城头上,国太夫人目送队伍行远,转身走下城墙。登车时遇上留守的氏族,她神情冷漠,不置一词。
她太熟悉氏族的秉性。
国君不在城内,对新法不满之人必然试探,迟早会露出马脚。
良机,亦是杀机。
“机不可失。”
若有人自寻死路,她不介意动刀,提前为君侯清除障碍,日后也能少些麻烦。
马车沿长街前行,阳光透过车窗落入车内。
国太夫人侧头看向窗外,双眼微微眯起,透出森然冷意。
第一百二十章
林珩车驾离开国都,途经郊外乡邑,闻讯赶来的百姓夹道相迎。
国人、庶人躬身,奴隶匍匐在地。远处还有新设乡邑中的野人,畏惧黑甲的煞气不敢靠得太近,相隔一段距离伏身叩首,感激国君的恩旨。

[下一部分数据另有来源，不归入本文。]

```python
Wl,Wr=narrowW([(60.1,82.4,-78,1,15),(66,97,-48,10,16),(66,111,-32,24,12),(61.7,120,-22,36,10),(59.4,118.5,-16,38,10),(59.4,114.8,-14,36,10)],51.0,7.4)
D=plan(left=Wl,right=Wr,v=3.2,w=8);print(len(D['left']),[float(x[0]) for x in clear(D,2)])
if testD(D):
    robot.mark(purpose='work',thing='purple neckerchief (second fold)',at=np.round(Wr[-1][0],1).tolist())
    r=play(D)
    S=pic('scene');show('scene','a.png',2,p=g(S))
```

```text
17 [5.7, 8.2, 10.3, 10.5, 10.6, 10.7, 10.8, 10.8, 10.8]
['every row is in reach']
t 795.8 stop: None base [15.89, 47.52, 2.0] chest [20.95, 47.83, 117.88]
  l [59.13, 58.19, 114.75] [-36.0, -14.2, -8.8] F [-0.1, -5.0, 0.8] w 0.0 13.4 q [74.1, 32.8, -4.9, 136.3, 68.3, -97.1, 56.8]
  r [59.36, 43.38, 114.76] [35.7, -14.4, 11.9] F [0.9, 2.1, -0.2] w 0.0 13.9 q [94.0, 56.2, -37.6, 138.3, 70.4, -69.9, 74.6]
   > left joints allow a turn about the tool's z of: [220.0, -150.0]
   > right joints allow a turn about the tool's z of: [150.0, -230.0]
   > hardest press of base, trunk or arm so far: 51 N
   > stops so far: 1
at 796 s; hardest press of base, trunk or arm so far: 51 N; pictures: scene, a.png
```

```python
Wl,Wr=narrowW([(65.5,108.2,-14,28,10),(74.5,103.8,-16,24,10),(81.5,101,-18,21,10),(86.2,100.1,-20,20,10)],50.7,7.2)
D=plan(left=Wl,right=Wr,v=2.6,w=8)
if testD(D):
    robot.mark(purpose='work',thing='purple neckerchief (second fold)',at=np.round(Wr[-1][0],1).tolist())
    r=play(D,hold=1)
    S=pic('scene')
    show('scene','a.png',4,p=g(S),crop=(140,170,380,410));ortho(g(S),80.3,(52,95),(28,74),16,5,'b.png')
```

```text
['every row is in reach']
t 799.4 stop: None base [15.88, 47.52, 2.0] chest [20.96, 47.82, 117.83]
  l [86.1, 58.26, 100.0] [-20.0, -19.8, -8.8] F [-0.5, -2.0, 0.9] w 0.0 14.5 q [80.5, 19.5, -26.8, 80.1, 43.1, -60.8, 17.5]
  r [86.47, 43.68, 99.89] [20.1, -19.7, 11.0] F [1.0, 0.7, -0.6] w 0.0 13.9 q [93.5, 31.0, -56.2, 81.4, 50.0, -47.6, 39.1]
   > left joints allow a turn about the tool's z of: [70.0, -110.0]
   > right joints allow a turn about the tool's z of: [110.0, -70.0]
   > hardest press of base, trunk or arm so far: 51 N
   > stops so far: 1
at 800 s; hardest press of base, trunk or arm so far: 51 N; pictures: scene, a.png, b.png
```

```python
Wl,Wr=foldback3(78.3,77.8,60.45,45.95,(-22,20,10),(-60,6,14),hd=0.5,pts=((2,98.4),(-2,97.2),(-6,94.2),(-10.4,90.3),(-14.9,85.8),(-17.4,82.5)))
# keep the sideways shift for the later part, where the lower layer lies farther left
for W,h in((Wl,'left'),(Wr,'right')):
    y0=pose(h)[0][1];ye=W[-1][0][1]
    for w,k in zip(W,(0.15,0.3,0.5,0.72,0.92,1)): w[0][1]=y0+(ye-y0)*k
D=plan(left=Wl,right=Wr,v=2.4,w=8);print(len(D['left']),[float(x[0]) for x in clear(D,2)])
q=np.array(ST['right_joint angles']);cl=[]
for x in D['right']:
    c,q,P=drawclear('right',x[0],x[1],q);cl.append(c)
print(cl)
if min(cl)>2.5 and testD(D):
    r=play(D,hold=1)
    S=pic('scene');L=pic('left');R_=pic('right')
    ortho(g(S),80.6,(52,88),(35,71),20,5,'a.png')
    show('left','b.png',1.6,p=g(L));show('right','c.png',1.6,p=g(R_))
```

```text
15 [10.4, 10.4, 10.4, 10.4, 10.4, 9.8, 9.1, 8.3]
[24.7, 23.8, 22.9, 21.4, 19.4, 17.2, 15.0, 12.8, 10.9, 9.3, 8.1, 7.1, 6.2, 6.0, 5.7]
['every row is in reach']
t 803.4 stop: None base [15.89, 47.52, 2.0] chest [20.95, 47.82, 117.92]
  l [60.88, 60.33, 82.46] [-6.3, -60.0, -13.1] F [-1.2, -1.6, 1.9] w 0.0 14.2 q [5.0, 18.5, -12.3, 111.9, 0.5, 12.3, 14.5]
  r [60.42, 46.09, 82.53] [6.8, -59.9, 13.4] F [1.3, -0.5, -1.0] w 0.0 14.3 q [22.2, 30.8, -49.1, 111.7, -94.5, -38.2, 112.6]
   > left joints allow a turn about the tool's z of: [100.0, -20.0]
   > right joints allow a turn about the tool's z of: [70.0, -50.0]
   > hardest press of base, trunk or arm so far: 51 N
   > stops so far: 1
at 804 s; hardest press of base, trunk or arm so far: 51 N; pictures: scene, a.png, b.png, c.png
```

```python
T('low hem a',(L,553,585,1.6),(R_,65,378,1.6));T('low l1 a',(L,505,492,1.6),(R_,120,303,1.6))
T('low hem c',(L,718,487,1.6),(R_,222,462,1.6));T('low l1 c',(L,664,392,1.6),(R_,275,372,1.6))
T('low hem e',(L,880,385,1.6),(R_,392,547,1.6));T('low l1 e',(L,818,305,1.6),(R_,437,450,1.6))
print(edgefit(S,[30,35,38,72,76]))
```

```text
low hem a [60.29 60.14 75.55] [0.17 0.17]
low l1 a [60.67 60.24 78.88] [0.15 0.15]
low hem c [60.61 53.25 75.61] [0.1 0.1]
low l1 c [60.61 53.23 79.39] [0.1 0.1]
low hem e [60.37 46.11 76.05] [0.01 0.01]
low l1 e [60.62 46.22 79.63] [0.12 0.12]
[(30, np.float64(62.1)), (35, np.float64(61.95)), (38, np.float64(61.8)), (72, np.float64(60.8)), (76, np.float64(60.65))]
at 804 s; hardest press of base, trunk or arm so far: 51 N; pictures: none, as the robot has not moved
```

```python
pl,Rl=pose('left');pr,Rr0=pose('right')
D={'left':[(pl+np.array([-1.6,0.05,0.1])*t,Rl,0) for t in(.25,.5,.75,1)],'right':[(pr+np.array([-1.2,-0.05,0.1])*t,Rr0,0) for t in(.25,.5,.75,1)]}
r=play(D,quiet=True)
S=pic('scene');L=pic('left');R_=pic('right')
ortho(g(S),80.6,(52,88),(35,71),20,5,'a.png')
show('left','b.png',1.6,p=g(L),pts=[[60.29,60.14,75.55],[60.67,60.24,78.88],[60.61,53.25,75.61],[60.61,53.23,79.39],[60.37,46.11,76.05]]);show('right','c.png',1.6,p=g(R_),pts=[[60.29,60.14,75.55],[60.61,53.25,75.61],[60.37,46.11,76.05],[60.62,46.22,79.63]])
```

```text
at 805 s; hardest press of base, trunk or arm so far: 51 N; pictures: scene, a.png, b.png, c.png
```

国君车驾过处,邑长和乡老捧出粟麦,妙龄少女手牵着手走上前,在君驾前唱出古老的调子。
声音高亢,歌声并不婉转,带着晋地独有的豪迈。
歌词内容无关情爱,充满杀伐,祝国君武功霸道,大军威慑诸国。
晋人习以为常,听之心旷神怡。
队伍中的他国使臣则心中惴惴,感到十分不安。
长沂君眺望前方的伞车,相隔一段距离,仅能看到玄色背影。风过时鼓振袖摆,刺绣的金纹如水波流淌,丝丝缕缕反射阳光,刺痛他的双眼。
歌声告一段落,少女们向国君行礼,就要退回人群。
“等等。”林珩解下腰间的锦囊,从中倒出几颗明珠,示意少女们上前,“歌好,寡人甚悦。”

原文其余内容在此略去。